“バズ”からの影響が大きかったAmazon 勢いを継続するには
車やバイクのヘッドライトを販売し、着実にファン層を拡大している「HID屋」を知って いるだろうか。同ブランドを運営するトレーディングトレードは、2011年に設立し2025年で15年目を迎えた。熱狂的な車好きはもちろん、現在は車検に合格する安全性を求めて商品を購入する顧客が増加している。
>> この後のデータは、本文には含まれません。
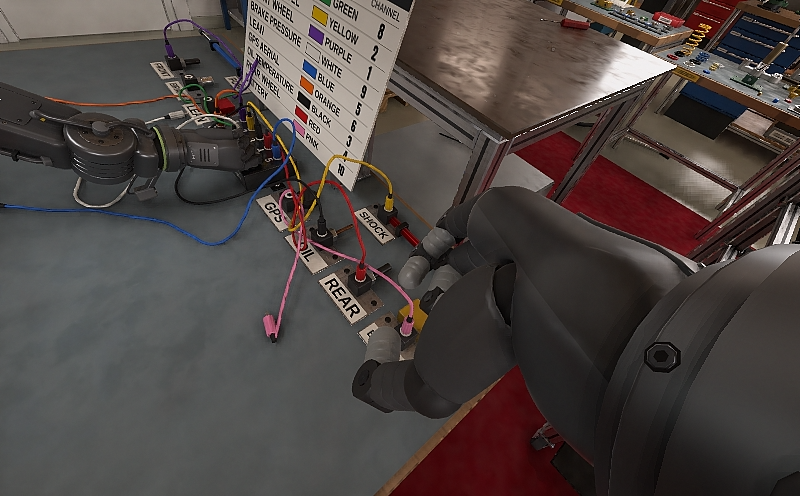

「ヘッドライトは、ただ明るければ良いわけではありません。日本の車検は厳しく、合格基準に達しない部品は意外にも多いのが実状です。そのため、当社では『必ず合格』を目指して品質にはこだわり、長持ちする商品を取り揃えています。一度使用すれば、その良さを実感してもらえる自信があります。実際に口コミによる影響力も大きいです」(谷氏)

需要があるとはいえ、ターゲットとなる顧客層が狭い商材で、売上が大きく上がるのだろうか。そう疑問をもつ人もいるかもしれない。しかし、HID屋は2020年から2024年の約4年で売上が8.7倍にも伸長している。練馬陸運局の隣に実店舗をかまえている一方で、主力の販路はECサイトだ。自社ECサイトと出品している全ECモールをあわせて、全体売上の98%を占めている。
谷氏は「口コミが良い分、最初の一歩を作れるかが重要」と語る。認知拡大のために、HID屋は外部流入の増加施策とECモール、特にAmazon内の広告運用に力を入れてきた。2022年からマーケティング領域をけん引しているのが金澤氏だ。
「車好きのインフルエンサーが、YouTubeやXなどで当社の商品を紹介してくれた際、外部流入が急増しました。その中で最も影響が大きかったのがAmazonです。これをきっかけに、Amazon内でのファン創出には積極的に取り組んできました」(金澤氏)
こうしたSNS上の“バズ”の効果は一時的といえるだろう。ところが、HID屋のEC売上は安定的に拡大中だ。その背景には、商材の特徴を生かした広告運用の工夫がある。Amazonのように他社商品と比較される売り場で、どう存在感を示しているのだろうか。